7. Il ressort des pièces du dossier, et il n’est pas contesté, que M. A s’est vu notifier l’arrêté du 12 décembre 2024 par lequel le préfet de la Seine-Saint-Denis a refusé de lui délivrer un titre de séjour, lui a fait obligation de quitter le territoire français dans un délai trente jour et a fixé le pays de destination de cette mesure d’éloignement, le lendemain, soit le 13 décembre 2025. Il est également constant que cet arrêté comportait l’indication des voies et délais de recours requis par les dispositions précitées de l’article R. 421-5 du code de justice administrative.

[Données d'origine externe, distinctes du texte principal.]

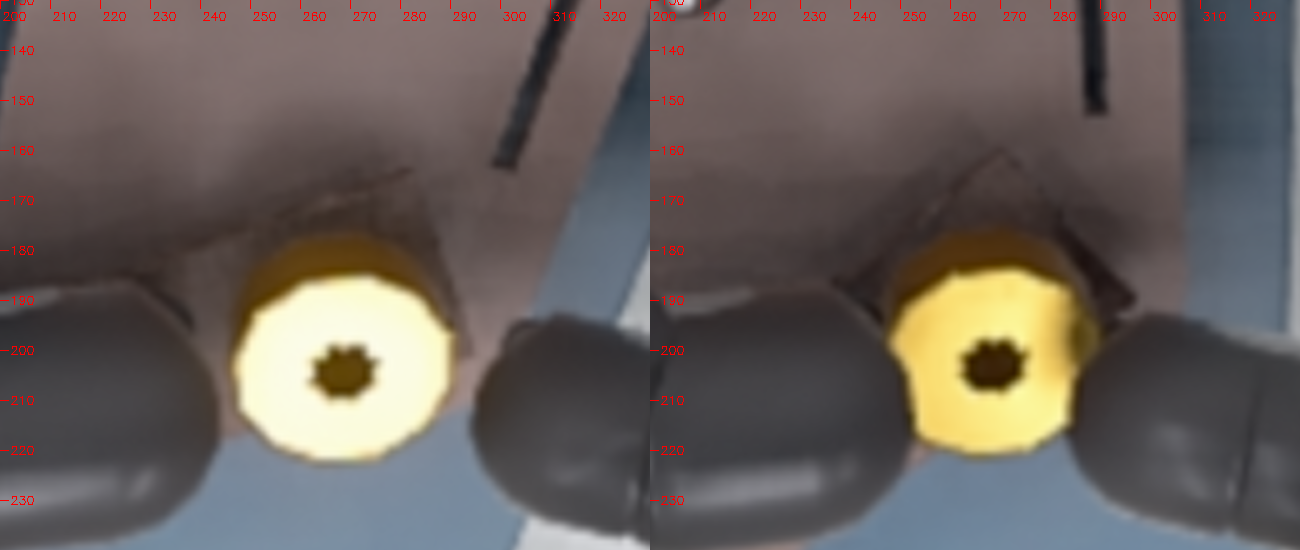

Cette notification régulière a fait courir le délai de recours contentieux de trente jours à l’égard des décisions contenues dans l’arrêté attaqué à compter du 13 décembre 2025. Or, la demande de première instance de M. A, dirigée contre cet arrêté, n’a été enregistrée que le 23 janvier 2025 au greffe du tribunal administratif de Montreuil soit après l’expiration du délai d’un mois prévue par l’article L. 911-1 du code de l’entrée et du séjour des étrangers et du droit d’asile. Par suite, la demande de première instance de M. A était tardive.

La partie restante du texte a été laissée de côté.